WARNING: Andy Williams here. Unhappy kid. Tired of being picked

WARNING: Andy Williams here. Unhappy kid. Tired of being picked
After Andy Williams, 15, was arrested for opening fire on his classmates in Santee, Calif., last week, his mother Linda Williams wept before a TV crew and said, “He’s lost. His future’s gone.” No grownup in his life seems to have been looking out for that future before the shooting. Charles Andrew Williams had been a lost boy for some time–hopelessly adrift in a dysfunctional, anonymous suburban landscape, craving acceptance but too often meeting rejection instead.

His schoolmates bullied him. His mother rarely saw him. His father neglected him. Even his friends taunted him–and may well have goaded him into his shooting rampage. A Williams associate told TIME that more than two months before the attack, one of the boy’s closest friends boasted that Williams had taken one of his father’s guns and hidden it in bushes behind a park they frequented. The weekend before, when Williams began saying that he was going to “pull a Columbine” on Santana High, two of his friends called him a “pussy” and dared him to do it.

Others were sufficiently concerned to pat down his clothing in search of a gun on Monday morning before he entered the school. But nobody said anything to the school authorities. At 9:20 a.m. on Monday, Williams took out a .22 revolver–secreted either in his trousers or in his yellow backpack–in the boys’ bathroom of the school and started firing, first into the room and then into an adjacent courtyard. Many students initially thought it was fireworks and moved toward the popping sounds until they saw others falling wounded to the ground.

San Diego County sheriff’s deputies, who responded rapidly to the first emergency calls, cornered Williams in the bathroom. He handed over his weapon, which had been reloaded and was cocked to fire again. Six minutes of shooting and 30 rounds left Bryan Zuckor, 14, and Randy Gordon, 17, fatally wounded and 13 others hit. It was the worst school shooting in the U.S. since the Columbine massacre two years ago.

As the town of Santee buried the two dead children last weekend, parents, teachers and counselors were struggling to understand what had turned the baby-faced Williams into a stoned, smirking gunman who had changed their life forever. Doctors said all 13 wounded victims were set to make full recoveries. But slowly Santee started to learn things about itself that it didn’t like to hear–that despite street names such as Peaceful Court and Carefree Drive, it was far from the idyllic, pacific suburb that many of the adults in Santee imagined. “There’s a lot of hate around here,” says Gentry Robler, 16, a sophomore at Santana High. He reels off the high school cliques: the gothics, the freaks, the dorks, the jocks, the Mexican gangsters, the white supremacists. “This is a school that was waiting for something like this to happen.” But who would have guessed that it would be the skinny, jug-eared, timid freshman wearing a silver necklace with the name MOUSE on it who would make this happen?

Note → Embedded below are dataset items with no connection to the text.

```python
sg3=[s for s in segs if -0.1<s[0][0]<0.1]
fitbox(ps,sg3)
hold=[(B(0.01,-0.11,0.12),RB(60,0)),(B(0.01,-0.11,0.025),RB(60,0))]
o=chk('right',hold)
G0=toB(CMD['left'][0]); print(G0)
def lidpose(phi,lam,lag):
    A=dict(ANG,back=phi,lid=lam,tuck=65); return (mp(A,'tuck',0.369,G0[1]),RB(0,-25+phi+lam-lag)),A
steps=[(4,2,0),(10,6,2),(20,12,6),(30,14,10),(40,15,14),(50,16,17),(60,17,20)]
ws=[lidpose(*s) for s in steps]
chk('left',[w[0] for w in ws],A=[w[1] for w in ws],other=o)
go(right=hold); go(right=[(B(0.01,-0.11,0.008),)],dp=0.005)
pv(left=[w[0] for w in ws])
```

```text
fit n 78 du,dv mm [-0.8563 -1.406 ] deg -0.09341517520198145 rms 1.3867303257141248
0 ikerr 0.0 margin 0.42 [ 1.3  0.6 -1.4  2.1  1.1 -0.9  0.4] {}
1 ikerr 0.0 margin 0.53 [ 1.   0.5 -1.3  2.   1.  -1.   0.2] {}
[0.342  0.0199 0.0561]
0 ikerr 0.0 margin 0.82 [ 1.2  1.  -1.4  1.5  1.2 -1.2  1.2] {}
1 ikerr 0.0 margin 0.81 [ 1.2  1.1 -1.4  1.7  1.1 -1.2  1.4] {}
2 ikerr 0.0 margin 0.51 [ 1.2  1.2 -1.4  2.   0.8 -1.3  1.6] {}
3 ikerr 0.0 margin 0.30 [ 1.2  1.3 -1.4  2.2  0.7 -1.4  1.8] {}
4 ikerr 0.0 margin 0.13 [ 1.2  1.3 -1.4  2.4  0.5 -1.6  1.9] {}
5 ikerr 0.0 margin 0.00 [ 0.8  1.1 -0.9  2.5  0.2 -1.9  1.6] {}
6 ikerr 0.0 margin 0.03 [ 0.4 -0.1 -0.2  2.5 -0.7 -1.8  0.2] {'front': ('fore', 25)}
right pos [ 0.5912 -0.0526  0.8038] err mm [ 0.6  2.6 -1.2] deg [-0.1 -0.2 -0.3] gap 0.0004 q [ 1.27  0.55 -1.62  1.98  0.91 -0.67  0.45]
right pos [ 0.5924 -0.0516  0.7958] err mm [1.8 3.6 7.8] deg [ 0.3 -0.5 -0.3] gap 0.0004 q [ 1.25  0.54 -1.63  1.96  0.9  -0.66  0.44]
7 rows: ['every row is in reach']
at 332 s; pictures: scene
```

Williams came to California less than two years ago from a town in rural Maryland. After a spell in the town of Twentynine Palms, his dad got a job as a lab technician for the Naval Medical Center in San Diego, and the two moved to Santee . Williams was instantly picked on by the bigger, more streetwise kids there. Laura Kennamer, a friend of Andy’s, saw kids burning their lighters and then pressing the hot metal against his neck. “They’d walk up to him and sock him in the face for no reason,” she says. “He wouldn’t do anything about it.” Jennifer Chandler, a freshman, saw the same pattern of torment: “Kids were mean to him. He’d slack it off. Like he kept it all inside.”

Things weren’t great at home either. Williams’ parents had divorced when he was 5, and he rarely saw his mother after that. Several friends said he would automatically call their mothers Mom. Williams lived with his father Charles Jeffrey in a dank stucco apartment house about one mile from the high school. Adrianna Aceven, a fellow freshman and one of the few friends whom Williams invited back to his apartment, said the father was distant, disappearing to work on his computer when the kids walked in. On weekends the senior Williams is said to have stretched out on the floor, sipping beer and watching the sports channels. “I never saw Andy go anywhere with his dad,” says Shaun Turk, 15. “Andy would call him and say it’s raining and beg him to give him a ride home. But you could hear his dad yelling into the phone, ‘Get your ass home!'”

So Williams sought out another place to belong. He ended up with a band of dope-smoking skateboarders who hang around Woodglen Vista Park, a short walk from the school. “When I first met Andy he was, like, a good Christian boy from Maryland,” says Aceven. “But he started hanging with a different crowd, getting into trouble, ditching school, acting different.” Aceven called Andy’s new friends the Grommits, a term that eludes meaning even for her. The kids would sit at the tables behind the park toilets, smoking marijuana and drinking tequila they would shoplift from the Albertson’s supermarket opposite the school. One of the tables has a graffito of a marijuana leaf.